However, these change-powers aren’t enough, for two reasons.
MMORPG fundamental problem #2: MMORPGs are fundamentally broken because MMORPGs where players can change the world (often by owning something) all tend provide the same “you can change the world in such-and-such a way” feature.
Face it, almost every MMORPG has housing. It’s nearly as cliché as orc whacking. Players have already owned MMORPG houses before, so being able to own more housing isn’t seen as terribly desirable. Vehicle ownership is the new housing (housing was new for MMORPGs circa 2000). Personal NPCs will be next.
What players can change about the world needs to be a unique selling point!
The other fundamental problem is much scarier for MMORPGs:
MMORPG fundamental problem #3: MMORPGs are fundamentally broken because when players do change the world, it will eventually revert back.
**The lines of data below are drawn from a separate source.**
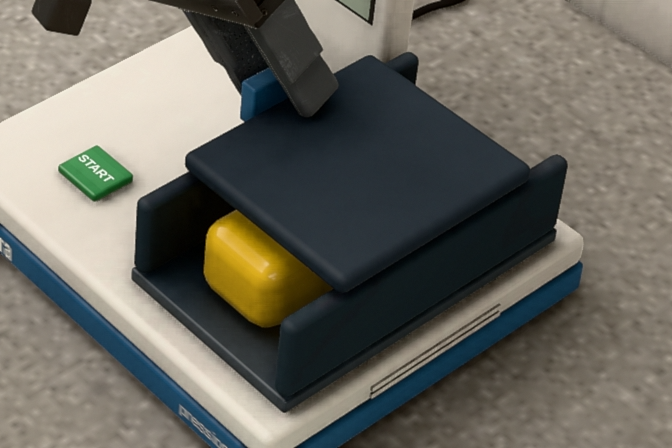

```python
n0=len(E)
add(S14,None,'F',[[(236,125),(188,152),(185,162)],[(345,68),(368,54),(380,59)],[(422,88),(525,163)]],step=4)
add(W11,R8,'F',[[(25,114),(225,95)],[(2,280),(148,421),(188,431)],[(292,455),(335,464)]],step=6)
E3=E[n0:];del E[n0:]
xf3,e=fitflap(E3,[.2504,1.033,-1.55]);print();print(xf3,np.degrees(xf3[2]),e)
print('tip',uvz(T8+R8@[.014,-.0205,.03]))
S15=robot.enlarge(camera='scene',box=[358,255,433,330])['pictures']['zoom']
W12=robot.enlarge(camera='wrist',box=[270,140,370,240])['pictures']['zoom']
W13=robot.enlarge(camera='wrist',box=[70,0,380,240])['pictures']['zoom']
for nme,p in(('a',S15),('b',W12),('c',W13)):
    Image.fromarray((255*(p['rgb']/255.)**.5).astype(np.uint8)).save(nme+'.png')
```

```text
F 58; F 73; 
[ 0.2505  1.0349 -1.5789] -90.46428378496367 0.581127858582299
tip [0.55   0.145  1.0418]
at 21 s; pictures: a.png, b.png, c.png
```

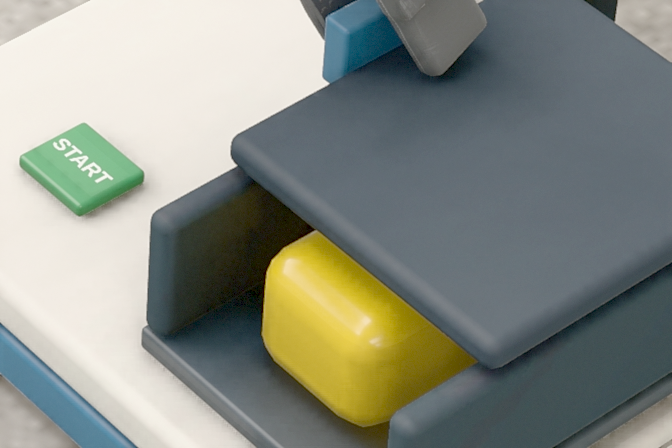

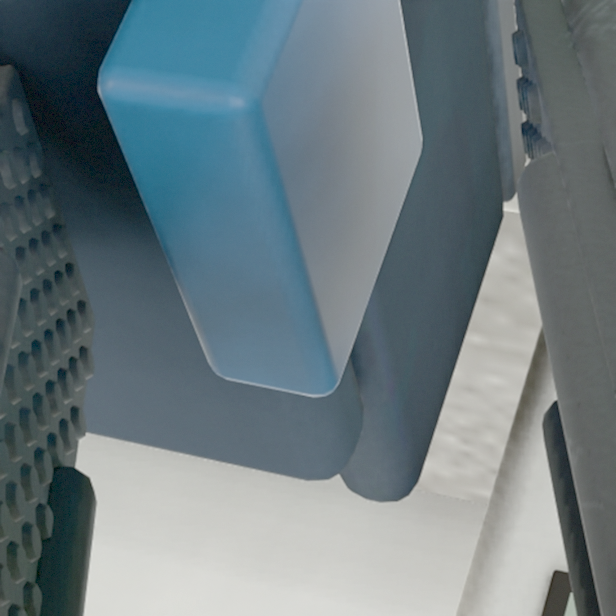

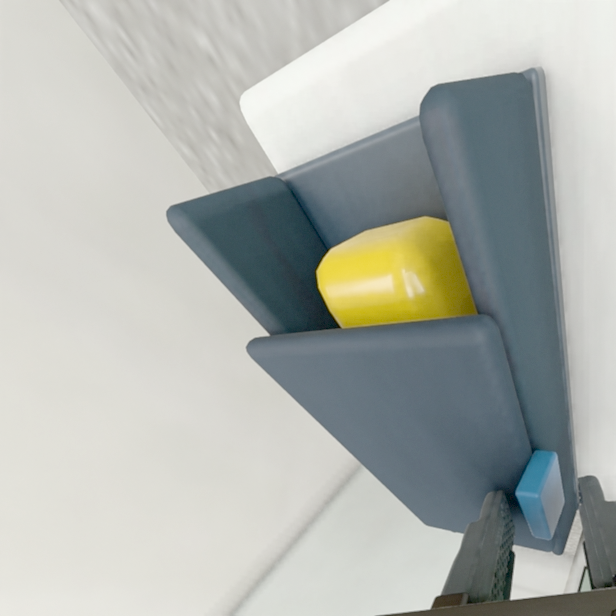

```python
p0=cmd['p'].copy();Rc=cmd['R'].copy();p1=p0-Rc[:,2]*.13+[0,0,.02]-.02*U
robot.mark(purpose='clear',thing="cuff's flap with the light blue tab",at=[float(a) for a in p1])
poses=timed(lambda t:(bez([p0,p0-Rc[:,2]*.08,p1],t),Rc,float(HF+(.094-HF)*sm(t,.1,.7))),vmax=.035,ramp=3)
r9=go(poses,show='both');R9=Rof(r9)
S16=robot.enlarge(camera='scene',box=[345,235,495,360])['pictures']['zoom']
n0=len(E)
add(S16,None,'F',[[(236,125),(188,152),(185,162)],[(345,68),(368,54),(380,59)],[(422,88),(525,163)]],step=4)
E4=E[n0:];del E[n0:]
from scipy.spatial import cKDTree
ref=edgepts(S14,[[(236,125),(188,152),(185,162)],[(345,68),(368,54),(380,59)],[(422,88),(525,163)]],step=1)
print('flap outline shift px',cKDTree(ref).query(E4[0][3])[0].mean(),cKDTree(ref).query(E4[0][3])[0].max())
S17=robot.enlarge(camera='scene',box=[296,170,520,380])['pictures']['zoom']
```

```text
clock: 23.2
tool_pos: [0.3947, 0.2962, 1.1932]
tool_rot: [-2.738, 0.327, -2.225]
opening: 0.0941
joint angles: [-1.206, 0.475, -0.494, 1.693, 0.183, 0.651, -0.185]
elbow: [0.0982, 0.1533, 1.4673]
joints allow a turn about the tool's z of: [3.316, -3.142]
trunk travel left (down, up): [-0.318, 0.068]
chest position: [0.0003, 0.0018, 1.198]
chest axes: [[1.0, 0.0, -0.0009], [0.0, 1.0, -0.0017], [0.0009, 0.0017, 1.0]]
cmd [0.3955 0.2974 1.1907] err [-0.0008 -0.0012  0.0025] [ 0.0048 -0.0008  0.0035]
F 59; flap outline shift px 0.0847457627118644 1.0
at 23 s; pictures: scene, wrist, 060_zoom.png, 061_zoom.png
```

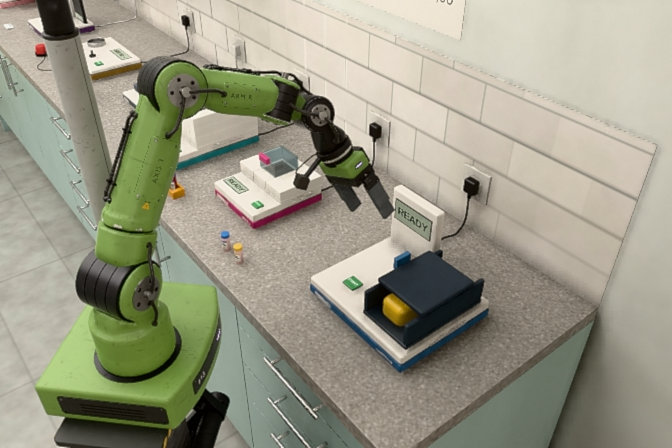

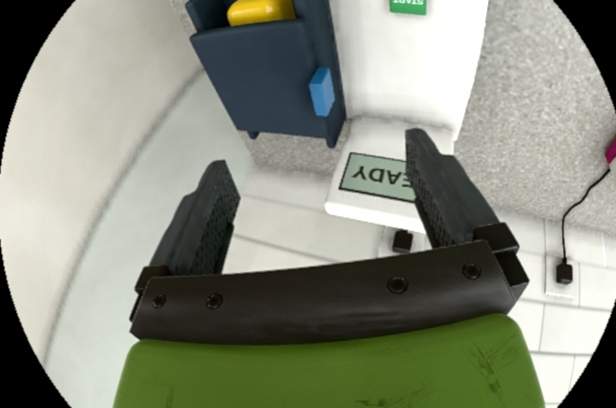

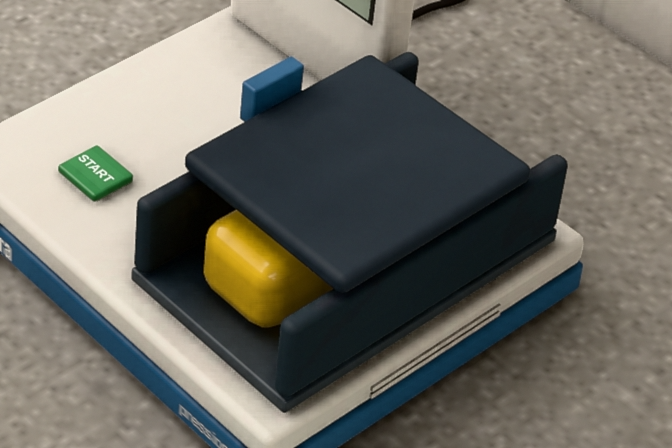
It must; letting a sieged castle stay occupied by a guild forever, for example, means that new players will never get to siege that castle, instantly “wasting” all the time and effort that went into the castle’s design. Even worse, if a group of players were to actually defeat the evil overlord, a whole new one would have to be invented, including all the quests that lead to the final defeat.
The only solution to this problem is to “rush the players out the door” soon after they’ve changed the world in the largest and most meaningful way. Failure to do so shatters the illusion of change, and quickly negates any solutions to problems #1 and #2.
MMORPGs don’t rush the player out the door because their business model relies on keeping players around so they keep paying. Consequently, players eventually learn that all changes are ephemeral, except (you guessed it) changes to their character or their relationships with other players. (...as well as whinging on the forums and harassing other players off the game.)
So what does a virtual world that allows change look like?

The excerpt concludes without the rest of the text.